What you may check yourself — only on a cold oven, unplugged from the mains:
- Disconnect the oven from the mains (trip the breaker or pull the plug).
- For the convection fan, unscrew the rear metal cover inside the cavity.
- Turn the impeller with a finger — it should spin freely and quietly, with no side play on the shaft.
- Check the impeller is not loose on the shaft and that no scrap of food or trimmed foil has fallen behind it.
If the impeller wobbles sideways, squeaks, or won't turn smoothly, the bearing is worn. The motor with its bearings is replaced at a service centre; pressing new bearings into a heat-resistant motor is not a kitchen job.
Convection won't bake evenly: the fan is stalled, the element is fine
If food burns on one side and stays pale on the other while the mode is set to convection, the first suspicion is that the convection fan is not spinning, even though the ring element around it is still glowing hot. The heat is being produced, but nobody is driving it around the cavity, so it pools at the top and around the rear element.
The check on a cold oven is simple: switch on convection mode and immediately listen and look through the glass to see whether the rear impeller turns.
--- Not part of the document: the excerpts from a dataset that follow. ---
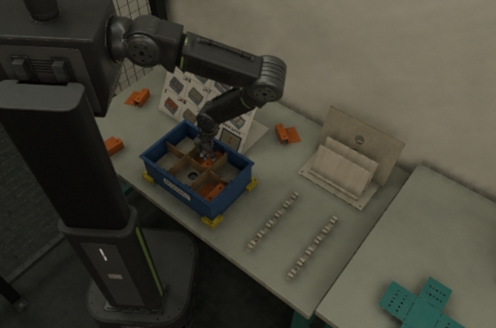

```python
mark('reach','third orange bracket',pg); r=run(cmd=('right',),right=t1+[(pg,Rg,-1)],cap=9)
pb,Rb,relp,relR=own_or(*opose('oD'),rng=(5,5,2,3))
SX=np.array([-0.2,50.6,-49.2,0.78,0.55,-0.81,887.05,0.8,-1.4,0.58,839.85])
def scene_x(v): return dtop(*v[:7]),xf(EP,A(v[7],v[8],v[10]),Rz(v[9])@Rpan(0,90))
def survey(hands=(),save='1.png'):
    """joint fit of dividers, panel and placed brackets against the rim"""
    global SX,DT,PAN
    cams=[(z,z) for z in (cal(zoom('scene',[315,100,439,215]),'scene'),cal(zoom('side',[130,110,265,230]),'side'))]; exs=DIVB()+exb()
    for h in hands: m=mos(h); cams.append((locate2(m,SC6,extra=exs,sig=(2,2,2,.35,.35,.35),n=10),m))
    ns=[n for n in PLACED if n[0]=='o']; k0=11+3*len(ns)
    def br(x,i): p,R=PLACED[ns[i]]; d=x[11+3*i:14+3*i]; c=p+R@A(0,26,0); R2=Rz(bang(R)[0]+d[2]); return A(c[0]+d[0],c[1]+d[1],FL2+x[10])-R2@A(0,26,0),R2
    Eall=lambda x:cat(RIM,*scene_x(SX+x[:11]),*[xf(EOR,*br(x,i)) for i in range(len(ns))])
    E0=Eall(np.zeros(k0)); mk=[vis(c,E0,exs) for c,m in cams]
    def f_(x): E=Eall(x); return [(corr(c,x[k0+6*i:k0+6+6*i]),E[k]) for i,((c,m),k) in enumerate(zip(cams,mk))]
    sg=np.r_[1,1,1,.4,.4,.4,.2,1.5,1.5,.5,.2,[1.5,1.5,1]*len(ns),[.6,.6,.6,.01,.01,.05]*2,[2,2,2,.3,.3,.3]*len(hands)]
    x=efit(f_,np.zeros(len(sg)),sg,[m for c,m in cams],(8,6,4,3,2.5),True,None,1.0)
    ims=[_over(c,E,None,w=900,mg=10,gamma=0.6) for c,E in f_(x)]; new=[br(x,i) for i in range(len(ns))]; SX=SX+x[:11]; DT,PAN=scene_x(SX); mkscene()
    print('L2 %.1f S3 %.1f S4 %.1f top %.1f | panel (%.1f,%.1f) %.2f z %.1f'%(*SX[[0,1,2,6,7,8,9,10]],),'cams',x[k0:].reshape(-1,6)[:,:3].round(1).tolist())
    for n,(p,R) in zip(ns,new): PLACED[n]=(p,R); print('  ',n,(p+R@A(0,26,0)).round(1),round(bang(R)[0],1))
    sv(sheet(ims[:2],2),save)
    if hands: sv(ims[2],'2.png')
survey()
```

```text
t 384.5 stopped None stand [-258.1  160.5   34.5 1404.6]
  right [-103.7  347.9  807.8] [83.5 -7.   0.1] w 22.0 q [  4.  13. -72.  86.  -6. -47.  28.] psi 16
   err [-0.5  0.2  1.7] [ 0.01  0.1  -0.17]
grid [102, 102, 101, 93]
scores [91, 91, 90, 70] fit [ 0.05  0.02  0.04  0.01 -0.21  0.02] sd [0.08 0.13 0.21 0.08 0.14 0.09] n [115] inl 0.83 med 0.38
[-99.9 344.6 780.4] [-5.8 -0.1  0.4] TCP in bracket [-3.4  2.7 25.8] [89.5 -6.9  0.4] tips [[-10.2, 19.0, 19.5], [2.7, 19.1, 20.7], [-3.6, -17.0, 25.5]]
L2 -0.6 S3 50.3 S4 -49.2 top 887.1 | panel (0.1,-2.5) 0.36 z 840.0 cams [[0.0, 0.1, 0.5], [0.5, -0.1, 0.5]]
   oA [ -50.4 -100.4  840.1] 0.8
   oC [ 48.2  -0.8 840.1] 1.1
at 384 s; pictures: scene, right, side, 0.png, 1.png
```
If it is stalled, the causes by likelihood are:
- Seized bearing / worn motor. The most common. The motor tries to start, but the bearing is so tight that the impeller won't move, or barely twitches. Sometimes you hear a low hum — the winding is energised, but the shaft won't turn.
- A broken or burned-out motor winding. The motor is completely silent, no hum at all. The winding's insulation breaks down over time with overheating.
- A thermal fuse or relay on the control board. The board no longer feeds voltage to the convection motor specifically, even though the heating elements still work.
- A jammed impeller. A piece of foil, a baked-on layer of grease, or a crumb of food is mechanically blocking the impeller.
An important nuance: if the element around the fan is intact and the oven heats, but unevenly, the fault is almost certainly in the fan or its power supply, not in the heating. If the oven does not heat at all, that is a different story, and we covered it separately: Electric oven not heating.
Self-checking ends at the impeller mechanics. Whether the fault is in the motor, the relay, or the thermal fuse is decided by measuring voltage at the motor terminals with the mode switched on — and that is already working inside the oven under mains voltage. That is a job for a service centre.
The cooling fan won't stop after you switch off
Many people think a cooling fan that keeps spinning after the oven is switched off is a fault. It is normal. Its job is to cool the electronics and the fascia, and it runs until the inside cools down — on some models even 20–30 minutes. It should never be a worry.
The time to worry is different — when it spins non-stop while the oven has been cold for hours, or never stops at all.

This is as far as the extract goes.